Tax Planning To Start 1999

Another year is upon us, presenting new challenges and opportunities for tax planning. Although Congress is already busy proposing new tax provisions that may or may not take effect retroactively to the 1st of this year (for example, a 15% overall capital gains rate and a $1,500 credit for in-home care for the elderly), of even more immediate concern is a handful of tax provisions from 1997 and 1998 tax legislation that only just begin to take effect in 1999. These new provisions, along with certain tax elections and decisions for 1998 that can still be made until you file your 1998 tax return, deserve your immediate attention, if only because of the substantial tax savings that they may hold for you.

Here is a quick review of some of the new-for-1999 tax provisions:

Individual retirement accounts. Taxpayers who convert their traditional IRAs into Roth IRAs in 1999 will be required to pay tax on the conversion income all in 1999, rather than spreading that income out over four years as was the case in 1998. However, taxpayers who want to set up a new Roth IRA to accept current contributions have until the due date of their 1998 tax returns to make a 1998 $2,000 contribution. They can also make a $2,000 contribution for 1999 early in the year in order to have the contribution start earning tax-free interest (or tax-free capital gains and dividends) as soon as possible.

Also the result of recent legislation, more taxpayers will be able to take advantage of traditional, deductible IRAs. The AGI phase-out range for active retirement plan participants to contribute to a deductible IRA increases by $1,000 in 1999, to $41,000-$61,000 for joint filers and $31,000-$41,000 for single taxpayers. Roth IRA phase-out levels and conversion threshold, however, remain the same as in 1998.

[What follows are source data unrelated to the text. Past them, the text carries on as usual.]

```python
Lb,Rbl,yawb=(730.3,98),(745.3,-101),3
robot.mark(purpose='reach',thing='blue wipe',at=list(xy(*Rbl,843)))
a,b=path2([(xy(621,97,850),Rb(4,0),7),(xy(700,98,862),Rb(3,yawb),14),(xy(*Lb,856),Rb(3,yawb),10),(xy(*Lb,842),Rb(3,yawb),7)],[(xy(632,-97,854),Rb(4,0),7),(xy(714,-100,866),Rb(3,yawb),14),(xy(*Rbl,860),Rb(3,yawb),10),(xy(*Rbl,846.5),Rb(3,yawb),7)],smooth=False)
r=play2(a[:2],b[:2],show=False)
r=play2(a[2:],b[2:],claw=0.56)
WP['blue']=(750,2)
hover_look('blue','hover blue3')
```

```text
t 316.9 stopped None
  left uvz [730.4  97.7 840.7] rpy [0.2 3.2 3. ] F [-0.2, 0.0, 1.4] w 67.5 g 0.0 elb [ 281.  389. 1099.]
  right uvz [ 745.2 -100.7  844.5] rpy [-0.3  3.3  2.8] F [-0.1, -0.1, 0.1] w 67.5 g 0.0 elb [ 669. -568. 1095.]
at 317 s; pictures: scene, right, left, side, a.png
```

Home office deduction. Starting in 1999, taxpayers who set up offices at home to take care of the administrative or management side of their businesses will not be barred from taking a home office deduction, since the home will now be considered a principal place of business. You should be mindful, however, that the other home office deduction rules must be followed (for example, exclusive use for business) and the advantage of the home office deduction should be weighed against the qualification rules for the $500,000/$250,000 exclusion of gain on the eventual sale of your principal residence.

Child tax credit. The child tax credit rises in 1999, from $400 to $500 for each qualifying child under age 17 at year-end 1999. Withholding taxes might be reduced now as a result of this increase.

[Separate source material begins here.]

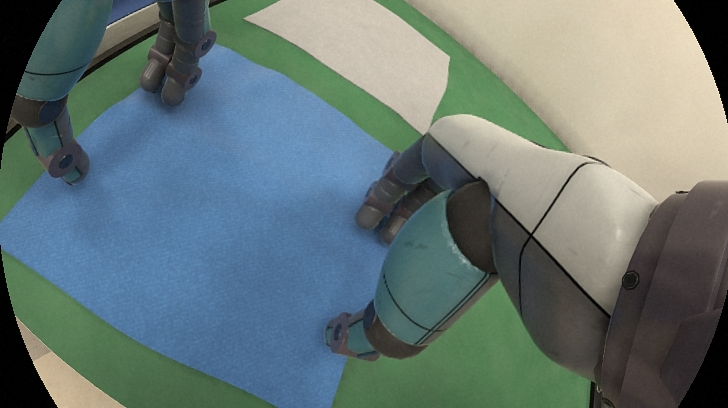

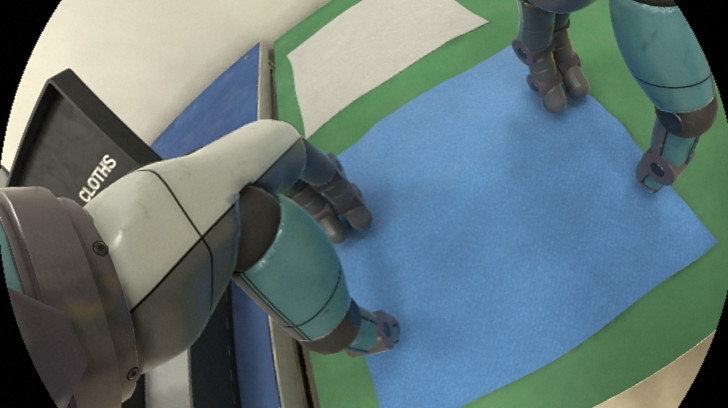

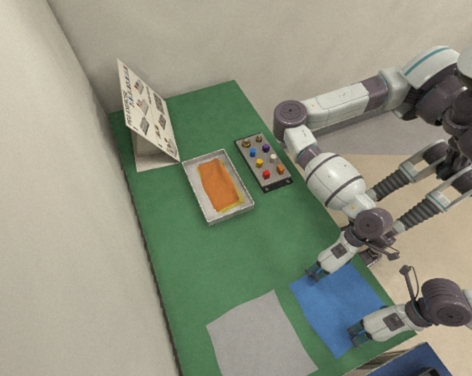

Estate and gift taxes. A variety of estate and gift tax breaks increase in 1999. The unified estate and gift tax exemption rises to $650,000 in 1999, up from $625,000 in 1998, and on its way to $1 million in 2006. The special use valuation exclusion rises from $750,000 to $760,000 in 1999; the generation-skipping tax exemption increases from $1 million to $1,010,000 and the estate tax interest reduction also rises from $1 million to $1,010,000. Estate plans should be rewritten if necessary to take advantage of these higher tax benefits.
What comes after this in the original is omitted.